Mistake 3: Mixing exception types
# Wrong - raises Python exception, becomes 500
@app.get("/tasks/{task_id}")
def get_task(task_id: int):
task = find_task(task_id)
if not task:
raise ValueError("Not found") # 500 Internal Server Error
# Correct - use HTTPException for HTTP errors
raise HTTPException(status_code=404, detail="Not found")
Python exceptions that escape your function become 500 errors. Users see "Internal Server Error," which is unhelpful and suggests your server is broken (even though the logic is correct).
Refine Your Understanding
After completing the exercise, work through these scenarios with AI:
Scenario 1: Design Error Hierarchies
"I want to create custom exception classes for different error types: TaskNotFoundError, InvalidStatusError, etc. Show me how to create exception classes that FastAPI can catch and convert to the right HTTP responses."
When AI shows you exception handlers, push back:
"Your approach requires registering each exception type. What if I forget to register one? Is there a pattern that handles unknown exceptions gracefully while still using my custom format?"
Scenario 2: Structured Logging
"I want to log all 4xx and 5xx errors with request details. Show me how to add structured logging that includes the request path, method, and error details."
Review AI's solution. Challenge it:
"Your logging happens after the exception. What if I want to log additional context from inside the endpoint function—like which task ID caused the error? How do I correlate logs with specific requests?"
Scenario 3: Agent-Friendly Error Recovery
"An agent calls my API and gets a 404. I want to include a 'retry_after' field for rate limits and a 'suggestion' field with valid actions. Design an error response that helps agents recover automatically."
This explores how error responses can guide agent behavior—a key concern when your API serves AI systems.
Summary
You've learned to handle errors properly:
- Status codes: 200, 201, 400, 404, 422 for different scenarios
- HTTPException: Raise with status_code and detail
- status module: Named constants for readability
- 400 vs 422: Business rules (your code) vs validation (Pydantic)

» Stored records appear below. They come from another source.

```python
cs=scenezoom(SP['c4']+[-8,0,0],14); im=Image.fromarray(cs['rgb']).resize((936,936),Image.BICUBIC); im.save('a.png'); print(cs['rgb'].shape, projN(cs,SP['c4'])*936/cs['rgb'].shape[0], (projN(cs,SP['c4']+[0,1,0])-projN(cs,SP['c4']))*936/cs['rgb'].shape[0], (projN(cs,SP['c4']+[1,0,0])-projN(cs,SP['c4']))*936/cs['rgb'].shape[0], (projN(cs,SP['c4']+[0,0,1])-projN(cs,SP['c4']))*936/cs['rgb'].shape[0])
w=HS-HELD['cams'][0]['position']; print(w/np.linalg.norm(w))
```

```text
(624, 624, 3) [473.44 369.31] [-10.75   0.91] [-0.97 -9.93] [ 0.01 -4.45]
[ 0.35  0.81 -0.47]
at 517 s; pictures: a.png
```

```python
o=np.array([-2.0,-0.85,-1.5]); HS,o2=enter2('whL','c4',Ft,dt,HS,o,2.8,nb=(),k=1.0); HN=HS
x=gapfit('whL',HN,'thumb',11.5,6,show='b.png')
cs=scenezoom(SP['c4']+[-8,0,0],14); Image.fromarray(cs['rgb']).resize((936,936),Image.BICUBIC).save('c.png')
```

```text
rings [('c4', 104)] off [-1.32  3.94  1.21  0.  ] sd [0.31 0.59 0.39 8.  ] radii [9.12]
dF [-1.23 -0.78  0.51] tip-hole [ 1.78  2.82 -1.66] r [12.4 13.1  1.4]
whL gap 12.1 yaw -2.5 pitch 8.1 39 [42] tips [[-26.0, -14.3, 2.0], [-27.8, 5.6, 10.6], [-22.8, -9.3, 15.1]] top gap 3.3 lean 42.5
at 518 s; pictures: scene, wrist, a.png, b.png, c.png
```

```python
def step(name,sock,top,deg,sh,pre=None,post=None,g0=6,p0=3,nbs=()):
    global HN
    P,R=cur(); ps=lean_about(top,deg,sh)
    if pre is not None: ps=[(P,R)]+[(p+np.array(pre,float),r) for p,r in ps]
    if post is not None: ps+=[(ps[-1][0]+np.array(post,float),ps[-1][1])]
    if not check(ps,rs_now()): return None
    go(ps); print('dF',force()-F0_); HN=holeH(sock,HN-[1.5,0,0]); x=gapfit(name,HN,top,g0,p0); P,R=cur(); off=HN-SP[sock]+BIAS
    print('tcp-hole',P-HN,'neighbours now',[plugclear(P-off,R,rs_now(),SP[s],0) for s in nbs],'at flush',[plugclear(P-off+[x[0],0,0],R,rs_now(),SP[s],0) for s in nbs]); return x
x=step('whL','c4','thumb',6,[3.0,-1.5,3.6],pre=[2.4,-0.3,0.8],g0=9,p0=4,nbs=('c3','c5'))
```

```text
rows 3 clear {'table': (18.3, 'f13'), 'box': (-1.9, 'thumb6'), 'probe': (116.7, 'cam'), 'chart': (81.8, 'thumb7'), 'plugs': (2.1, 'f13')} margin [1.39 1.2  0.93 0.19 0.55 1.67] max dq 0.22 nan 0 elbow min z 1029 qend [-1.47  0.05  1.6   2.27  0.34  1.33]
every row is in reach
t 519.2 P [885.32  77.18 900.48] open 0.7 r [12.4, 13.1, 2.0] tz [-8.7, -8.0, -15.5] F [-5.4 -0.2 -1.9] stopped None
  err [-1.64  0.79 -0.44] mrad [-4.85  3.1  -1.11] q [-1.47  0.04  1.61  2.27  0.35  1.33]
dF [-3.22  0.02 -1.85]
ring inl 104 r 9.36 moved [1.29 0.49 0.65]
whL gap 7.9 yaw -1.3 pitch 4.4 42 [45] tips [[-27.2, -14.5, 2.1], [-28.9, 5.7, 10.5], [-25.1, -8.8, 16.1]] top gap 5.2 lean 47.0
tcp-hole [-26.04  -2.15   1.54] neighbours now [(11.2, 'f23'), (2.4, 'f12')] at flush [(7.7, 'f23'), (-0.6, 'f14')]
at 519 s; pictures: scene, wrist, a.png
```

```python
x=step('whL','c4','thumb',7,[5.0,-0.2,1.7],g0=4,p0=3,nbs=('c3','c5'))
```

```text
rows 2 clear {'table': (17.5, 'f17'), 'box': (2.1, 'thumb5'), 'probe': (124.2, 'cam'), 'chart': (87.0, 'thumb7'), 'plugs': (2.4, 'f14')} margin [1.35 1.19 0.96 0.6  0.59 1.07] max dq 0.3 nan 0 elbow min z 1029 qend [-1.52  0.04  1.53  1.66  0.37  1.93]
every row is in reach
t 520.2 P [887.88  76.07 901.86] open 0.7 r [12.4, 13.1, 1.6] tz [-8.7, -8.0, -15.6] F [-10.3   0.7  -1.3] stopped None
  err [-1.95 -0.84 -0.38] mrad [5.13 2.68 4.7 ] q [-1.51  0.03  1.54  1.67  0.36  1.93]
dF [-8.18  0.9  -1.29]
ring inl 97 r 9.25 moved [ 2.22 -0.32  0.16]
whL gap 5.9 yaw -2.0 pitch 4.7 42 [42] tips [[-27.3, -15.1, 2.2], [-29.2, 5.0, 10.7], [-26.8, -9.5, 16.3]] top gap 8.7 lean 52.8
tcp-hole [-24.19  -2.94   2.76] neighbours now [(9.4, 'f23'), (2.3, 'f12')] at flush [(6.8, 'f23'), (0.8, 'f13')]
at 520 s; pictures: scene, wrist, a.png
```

- Good messages: Specific, contextual, agent-parseable
The bigger picture: Error handling is communication. With human users, you're helping them fix mistakes. With agents, you're enabling programmatic recovery. Clear status codes and structured messages make your API predictable—which is essential for agent reliability.
Next lesson, you'll learn dependency injection to organize your code better and prepare for testing.